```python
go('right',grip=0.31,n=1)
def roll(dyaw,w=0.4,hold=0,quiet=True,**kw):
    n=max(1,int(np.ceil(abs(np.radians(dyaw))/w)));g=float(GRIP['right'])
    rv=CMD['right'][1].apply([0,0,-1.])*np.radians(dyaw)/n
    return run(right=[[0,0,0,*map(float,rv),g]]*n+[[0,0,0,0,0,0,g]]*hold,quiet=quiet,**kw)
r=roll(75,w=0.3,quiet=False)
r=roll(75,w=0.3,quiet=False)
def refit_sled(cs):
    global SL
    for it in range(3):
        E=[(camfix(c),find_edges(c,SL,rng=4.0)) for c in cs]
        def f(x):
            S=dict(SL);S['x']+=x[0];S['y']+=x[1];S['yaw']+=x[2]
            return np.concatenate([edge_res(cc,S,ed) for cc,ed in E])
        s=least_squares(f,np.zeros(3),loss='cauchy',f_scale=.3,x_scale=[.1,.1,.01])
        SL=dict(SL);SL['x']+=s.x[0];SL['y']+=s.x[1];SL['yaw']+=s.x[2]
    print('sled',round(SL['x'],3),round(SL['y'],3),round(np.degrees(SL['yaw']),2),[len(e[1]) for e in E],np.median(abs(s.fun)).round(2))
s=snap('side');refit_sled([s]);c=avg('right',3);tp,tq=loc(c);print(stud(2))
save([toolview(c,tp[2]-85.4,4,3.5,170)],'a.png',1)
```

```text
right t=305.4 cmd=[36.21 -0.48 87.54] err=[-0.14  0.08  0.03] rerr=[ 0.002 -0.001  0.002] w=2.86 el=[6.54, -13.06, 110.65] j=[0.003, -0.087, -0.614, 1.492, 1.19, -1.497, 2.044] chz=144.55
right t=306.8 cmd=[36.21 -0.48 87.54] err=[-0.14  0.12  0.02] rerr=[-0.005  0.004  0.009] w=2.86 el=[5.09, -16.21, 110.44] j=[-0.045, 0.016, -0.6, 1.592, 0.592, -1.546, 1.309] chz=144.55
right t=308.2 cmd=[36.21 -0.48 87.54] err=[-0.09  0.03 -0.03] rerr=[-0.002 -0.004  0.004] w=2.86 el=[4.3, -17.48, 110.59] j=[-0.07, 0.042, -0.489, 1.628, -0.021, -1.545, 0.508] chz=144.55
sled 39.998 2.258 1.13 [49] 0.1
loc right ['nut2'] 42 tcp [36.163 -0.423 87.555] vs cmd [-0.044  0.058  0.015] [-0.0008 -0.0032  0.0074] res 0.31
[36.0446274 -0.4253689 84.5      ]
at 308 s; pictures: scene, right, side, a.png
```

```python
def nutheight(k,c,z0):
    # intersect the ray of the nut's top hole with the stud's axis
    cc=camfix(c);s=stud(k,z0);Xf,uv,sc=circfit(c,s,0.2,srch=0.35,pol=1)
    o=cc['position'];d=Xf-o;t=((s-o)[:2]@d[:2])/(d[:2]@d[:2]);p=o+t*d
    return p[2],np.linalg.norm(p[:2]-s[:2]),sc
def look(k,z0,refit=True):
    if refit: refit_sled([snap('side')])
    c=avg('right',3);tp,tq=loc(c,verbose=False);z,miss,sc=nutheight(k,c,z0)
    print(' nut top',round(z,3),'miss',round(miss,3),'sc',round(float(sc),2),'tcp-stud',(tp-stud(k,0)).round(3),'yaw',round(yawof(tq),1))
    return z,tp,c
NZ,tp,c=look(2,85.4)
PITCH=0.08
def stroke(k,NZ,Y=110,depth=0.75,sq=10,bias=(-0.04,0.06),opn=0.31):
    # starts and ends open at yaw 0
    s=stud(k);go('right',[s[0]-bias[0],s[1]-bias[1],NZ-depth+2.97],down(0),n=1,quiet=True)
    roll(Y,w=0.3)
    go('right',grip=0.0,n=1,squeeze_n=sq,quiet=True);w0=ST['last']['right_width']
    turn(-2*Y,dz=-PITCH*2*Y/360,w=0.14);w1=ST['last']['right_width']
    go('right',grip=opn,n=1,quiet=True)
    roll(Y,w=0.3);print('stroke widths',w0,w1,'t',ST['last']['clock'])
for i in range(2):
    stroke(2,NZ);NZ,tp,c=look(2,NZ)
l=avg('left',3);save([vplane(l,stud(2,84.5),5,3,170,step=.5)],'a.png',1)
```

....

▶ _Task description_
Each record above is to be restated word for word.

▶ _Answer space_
```python
go('right',grip=0.31,n=1)
def roll(dyaw,w=0.4,hold=0,quiet=True,**kw):
    n=max(1,int(np.ceil(abs(np.radians(dyaw))/w)));g=float(GRIP['right'])
    rv=CMD['right'][1].apply([0,0,-1.])*np.radians(dyaw)/n
    return run(right=[[0,0,0,*map(float,rv),g]]*n+[[0,0,0,0,0,0,g]]*hold,quiet=quiet,**kw)
r=roll(75,w=0.3,quiet=False)
r=roll(75,w=0.3,quiet=False)
def refit_sled(cs):
    global SL
    for it in range(3):
        E=[(camfix(c),find_edges(c,SL,rng=4.0)) for c in cs]
        def f(x):
            S=dict(SL);S['x']+=x[0];S['y']+=x[1];S['yaw']+=x[2]
            return np.concatenate([edge_res(cc,S,ed) for cc,ed in E])
        s=least_squares(f,np.zeros(3),loss='cauchy',f_scale=.3,x_scale=[.1,.1,.01])
        SL=dict(SL);SL['x']+=s.x[0];SL['y']+=s.x[1];SL['yaw']+=s.x[2]
    print('sled',round(SL['x'],3),round(SL['y'],3),round(np.degrees(SL['yaw']),2),[len(e[1]) for e in E],np.median(abs(s.fun)).round(2))
s=snap('side');refit_sled([s]);c=avg('right',3);tp,tq=loc(c);print(stud(2))
save([toolview(c,tp[2]-85.4,4,3.5,170)],'a.png',1)
```

```text
right t=305.4 cmd=[36.21 -0.48 87.54] err=[-0.14  0.08  0.03] rerr=[ 0.002 -0.001  0.002] w=2.86 el=[6.54, -13.06, 110.65] j=[0.003, -0.087, -0.614, 1.492, 1.19, -1.497, 2.044] chz=144.55
right t=306.8 cmd=[36.21 -0.48 87.54] err=[-0.14  0.12  0.02] rerr=[-0.005  0.004  0.009] w=2.86 el=[5.09, -16.21, 110.44] j=[-0.045, 0.016, -0.6, 1.592, 0.592, -1.546, 1.309] chz=144.55
right t=308.2 cmd=[36.21 -0.48 87.54] err=[-0.09  0.03 -0.03] rerr=[-0.002 -0.004  0.004] w=2.86 el=[4.3, -17.48, 110.59] j=[-0.07, 0.042, -0.489, 1.628, -0.021, -1.545, 0.508] chz=144.55
sled 39.998 2.258 1.13 [49] 0.1
loc right ['nut2'] 42 tcp [36.163 -0.423 87.555] vs cmd [-0.044  0.058  0.015] [-0.0008 -0.0032  0.0074] res 0.31
[36.0446274 -0.4253689 84.5      ]
at 308 s; pictures: scene, right, side, a.png
```

```python
def nutheight(k,c,z0):
    # intersect the ray of the nut's top hole with the stud's axis
    cc=camfix(c);s=stud(k,z0);Xf,uv,sc=circfit(c,s,0.2,srch=0.35,pol=1)
    o=cc['position'];d=Xf-o;t=((s-o)[:2]@d[:2])/(d[:2]@d[:2]);p=o+t*d
    return p[2],np.linalg.norm(p[:2]-s[:2]),sc
def look(k,z0,refit=True):
    if refit: refit_sled([snap('side')])
    c=avg('right',3);tp,tq=loc(c,verbose=False);z,miss,sc=nutheight(k,c,z0)
    print(' nut top',round(z,3),'miss',round(miss,3),'sc',round(float(sc),2),'tcp-stud',(tp-stud(k,0)).round(3),'yaw',round(yawof(tq),1))
    return z,tp,c
NZ,tp,c=look(2,85.4)
PITCH=0.08
def stroke(k,NZ,Y=110,depth=0.75,sq=10,bias=(-0.04,0.06),opn=0.31):
    # starts and ends open at yaw 0
    s=stud(k);go('right',[s[0]-bias[0],s[1]-bias[1],NZ-depth+2.97],down(0),n=1,quiet=True)
    roll(Y,w=0.3)
    go('right',grip=0.0,n=1,squeeze_n=sq,quiet=True);w0=ST['last']['right_width']
    turn(-2*Y,dz=-PITCH*2*Y/360,w=0.14);w1=ST['last']['right_width']
    go('right',grip=opn,n=1,quiet=True)
    roll(Y,w=0.3);print('stroke widths',w0,w1,'t',ST['last']['clock'])
for i in range(2):
    stroke(2,NZ);NZ,tp,c=look(2,NZ)
l=avg('left',3);save([vplane(l,stud(2,84.5),5,3,170,step=.5)],'a.png',1)
```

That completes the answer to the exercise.